STATES TO SWAP POPULATIONS? The state of Michigan had announced plans last month that some prisons would be closed in order to save $120 million. California faces lawsuits because of the poor state of its prison health system, which a panel of federal judges has concluded is largely the result of state prisons filled to twice their capacity. California does not have the $2 billion necessary to update its prisons. What to do? Michigan Governor Jennifer Granholm has suggested to California Governor Arnold Schwarzenegger that Michigan take some of California’s prisoners off his hands—at a price to be determined later. In a letter Monday to Schwarzenegger, Granholm formally offered to house California inmates, noting their "mutual interest in resolving budget and corrections problems, perhaps in one fell swoop."

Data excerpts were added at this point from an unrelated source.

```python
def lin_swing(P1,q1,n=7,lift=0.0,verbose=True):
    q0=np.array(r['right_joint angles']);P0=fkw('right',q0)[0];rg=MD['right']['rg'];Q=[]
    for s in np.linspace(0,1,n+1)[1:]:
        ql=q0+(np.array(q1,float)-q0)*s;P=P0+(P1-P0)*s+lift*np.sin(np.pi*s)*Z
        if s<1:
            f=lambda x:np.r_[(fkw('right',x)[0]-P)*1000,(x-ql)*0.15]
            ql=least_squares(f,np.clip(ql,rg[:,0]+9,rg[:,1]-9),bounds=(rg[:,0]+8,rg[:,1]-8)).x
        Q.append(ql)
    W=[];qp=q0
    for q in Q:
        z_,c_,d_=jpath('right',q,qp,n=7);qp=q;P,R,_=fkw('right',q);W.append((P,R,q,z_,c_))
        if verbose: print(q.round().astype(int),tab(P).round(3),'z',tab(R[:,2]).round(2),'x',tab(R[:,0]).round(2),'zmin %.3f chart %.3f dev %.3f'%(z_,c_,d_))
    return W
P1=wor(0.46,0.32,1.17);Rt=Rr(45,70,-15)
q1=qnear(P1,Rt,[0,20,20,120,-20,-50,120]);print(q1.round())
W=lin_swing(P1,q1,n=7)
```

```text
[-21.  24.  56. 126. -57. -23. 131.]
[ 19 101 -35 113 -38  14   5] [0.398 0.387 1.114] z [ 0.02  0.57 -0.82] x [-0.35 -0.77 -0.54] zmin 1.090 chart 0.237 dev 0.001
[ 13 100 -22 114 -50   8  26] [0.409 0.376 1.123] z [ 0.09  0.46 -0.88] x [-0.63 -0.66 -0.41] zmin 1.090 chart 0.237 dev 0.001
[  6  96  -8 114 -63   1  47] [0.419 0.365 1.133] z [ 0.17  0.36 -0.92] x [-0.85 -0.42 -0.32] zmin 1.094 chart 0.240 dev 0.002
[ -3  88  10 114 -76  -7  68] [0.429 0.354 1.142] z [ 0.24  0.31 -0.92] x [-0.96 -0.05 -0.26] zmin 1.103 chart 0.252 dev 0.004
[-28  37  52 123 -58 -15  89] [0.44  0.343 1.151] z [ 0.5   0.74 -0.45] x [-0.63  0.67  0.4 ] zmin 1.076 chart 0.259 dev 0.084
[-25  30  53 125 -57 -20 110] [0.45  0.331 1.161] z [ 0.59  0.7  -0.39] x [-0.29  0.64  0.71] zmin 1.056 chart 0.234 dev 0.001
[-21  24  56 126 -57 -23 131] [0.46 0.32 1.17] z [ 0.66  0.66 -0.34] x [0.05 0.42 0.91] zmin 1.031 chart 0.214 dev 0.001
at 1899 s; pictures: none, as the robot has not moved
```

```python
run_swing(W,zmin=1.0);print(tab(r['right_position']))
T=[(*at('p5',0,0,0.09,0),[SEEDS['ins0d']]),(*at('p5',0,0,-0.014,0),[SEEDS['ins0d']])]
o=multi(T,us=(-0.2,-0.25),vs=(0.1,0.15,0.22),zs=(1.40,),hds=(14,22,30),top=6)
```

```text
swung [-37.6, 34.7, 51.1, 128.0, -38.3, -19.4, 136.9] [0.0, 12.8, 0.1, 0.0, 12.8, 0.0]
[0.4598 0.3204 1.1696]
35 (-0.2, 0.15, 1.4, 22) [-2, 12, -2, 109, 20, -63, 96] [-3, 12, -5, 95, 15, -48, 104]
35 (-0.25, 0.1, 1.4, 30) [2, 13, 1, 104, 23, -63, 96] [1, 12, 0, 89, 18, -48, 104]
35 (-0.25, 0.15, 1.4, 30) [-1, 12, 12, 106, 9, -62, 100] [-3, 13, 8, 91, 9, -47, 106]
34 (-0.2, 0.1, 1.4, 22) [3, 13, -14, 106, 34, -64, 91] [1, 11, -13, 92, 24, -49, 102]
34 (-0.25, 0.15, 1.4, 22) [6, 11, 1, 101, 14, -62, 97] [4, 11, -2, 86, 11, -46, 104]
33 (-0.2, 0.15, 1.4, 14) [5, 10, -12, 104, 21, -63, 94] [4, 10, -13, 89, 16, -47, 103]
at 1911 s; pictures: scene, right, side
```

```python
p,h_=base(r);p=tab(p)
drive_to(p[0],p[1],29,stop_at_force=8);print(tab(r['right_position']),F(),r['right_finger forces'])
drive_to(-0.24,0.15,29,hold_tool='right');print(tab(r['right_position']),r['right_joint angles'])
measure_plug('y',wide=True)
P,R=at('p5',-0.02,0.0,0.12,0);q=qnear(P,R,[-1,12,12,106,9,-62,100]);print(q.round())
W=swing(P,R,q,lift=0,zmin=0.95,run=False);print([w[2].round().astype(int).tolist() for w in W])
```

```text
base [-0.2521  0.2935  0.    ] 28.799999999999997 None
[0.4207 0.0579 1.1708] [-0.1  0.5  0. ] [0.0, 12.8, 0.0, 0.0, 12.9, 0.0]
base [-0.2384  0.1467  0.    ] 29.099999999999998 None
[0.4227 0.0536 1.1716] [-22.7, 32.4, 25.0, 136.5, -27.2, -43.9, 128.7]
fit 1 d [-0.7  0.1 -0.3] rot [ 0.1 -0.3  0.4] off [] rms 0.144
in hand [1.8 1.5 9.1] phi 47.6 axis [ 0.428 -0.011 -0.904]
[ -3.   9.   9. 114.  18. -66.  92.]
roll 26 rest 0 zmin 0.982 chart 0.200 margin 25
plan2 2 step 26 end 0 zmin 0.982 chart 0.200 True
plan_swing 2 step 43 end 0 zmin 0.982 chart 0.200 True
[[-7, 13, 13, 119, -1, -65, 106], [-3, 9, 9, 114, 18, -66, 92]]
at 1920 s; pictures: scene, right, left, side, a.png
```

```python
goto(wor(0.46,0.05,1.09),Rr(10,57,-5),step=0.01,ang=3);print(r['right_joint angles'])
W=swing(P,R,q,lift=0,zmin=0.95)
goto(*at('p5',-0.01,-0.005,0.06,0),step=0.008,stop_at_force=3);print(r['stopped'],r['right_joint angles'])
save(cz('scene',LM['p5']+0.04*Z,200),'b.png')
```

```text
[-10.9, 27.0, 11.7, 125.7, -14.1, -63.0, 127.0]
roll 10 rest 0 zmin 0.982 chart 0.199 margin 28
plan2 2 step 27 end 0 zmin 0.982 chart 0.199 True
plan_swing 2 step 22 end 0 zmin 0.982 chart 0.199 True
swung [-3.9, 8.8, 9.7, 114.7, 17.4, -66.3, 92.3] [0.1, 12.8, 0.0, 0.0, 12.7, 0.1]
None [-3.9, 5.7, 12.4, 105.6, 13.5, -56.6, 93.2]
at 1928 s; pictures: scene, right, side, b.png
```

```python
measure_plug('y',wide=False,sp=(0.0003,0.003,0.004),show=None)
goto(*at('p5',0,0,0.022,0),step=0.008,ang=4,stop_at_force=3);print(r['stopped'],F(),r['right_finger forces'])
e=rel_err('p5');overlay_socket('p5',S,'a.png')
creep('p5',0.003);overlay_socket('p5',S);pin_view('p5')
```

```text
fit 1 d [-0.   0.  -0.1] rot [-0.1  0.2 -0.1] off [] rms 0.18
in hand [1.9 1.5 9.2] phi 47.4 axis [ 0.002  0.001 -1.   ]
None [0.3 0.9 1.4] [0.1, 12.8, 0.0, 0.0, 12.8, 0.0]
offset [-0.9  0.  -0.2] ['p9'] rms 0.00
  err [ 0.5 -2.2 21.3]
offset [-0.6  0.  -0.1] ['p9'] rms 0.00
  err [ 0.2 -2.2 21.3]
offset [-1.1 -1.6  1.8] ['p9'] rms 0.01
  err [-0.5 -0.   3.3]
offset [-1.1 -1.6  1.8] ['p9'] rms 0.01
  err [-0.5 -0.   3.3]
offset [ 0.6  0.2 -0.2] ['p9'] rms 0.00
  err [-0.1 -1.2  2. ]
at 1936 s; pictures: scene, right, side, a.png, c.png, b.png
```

California already has inmates housed in private correctional facilities in Arizona, Tennessee, Mississippi and Oklahoma, so the deal would be nothing new.
Brilliant idea! But why stop at just swapping prisoners for money?
I have often said that cigarette smokers should be given a few specific states to live in where we could puff away to our hearts content and not have to deal with draconian laws infringing on our right to participate in an otherwise legal activity. We could take the tobacco states of Virginia and the Carolinas.
All the fashion conscious people could live in New York. They could flaunt their beautiful clothes and compliment each other all the time.
We could turn a few states into bike riding only and let them be joined by the population of ecologically loving tree huggers. Maybe Vermont and Wyoming would be good for them There are already a lot of retired people living in Florida and Arizona, so let’s turn those states totally over to anyone who is more than 65 years old. Dinner would be served at 4:00 p.m. and everyone would be in bed by 9:00 p.m.
The Appalachian states could be inhabited by beer and dog loving truck drivers who never go to the dentist. (I am bad!)
The corrupt politicians could live in Illinois and Louisiana where they would not have to pretend that they are honest, because they all would be crooked.
My population segregation idea might seem ludicrous, but if birds of a feather want to flock together, at least they will know which state to land in.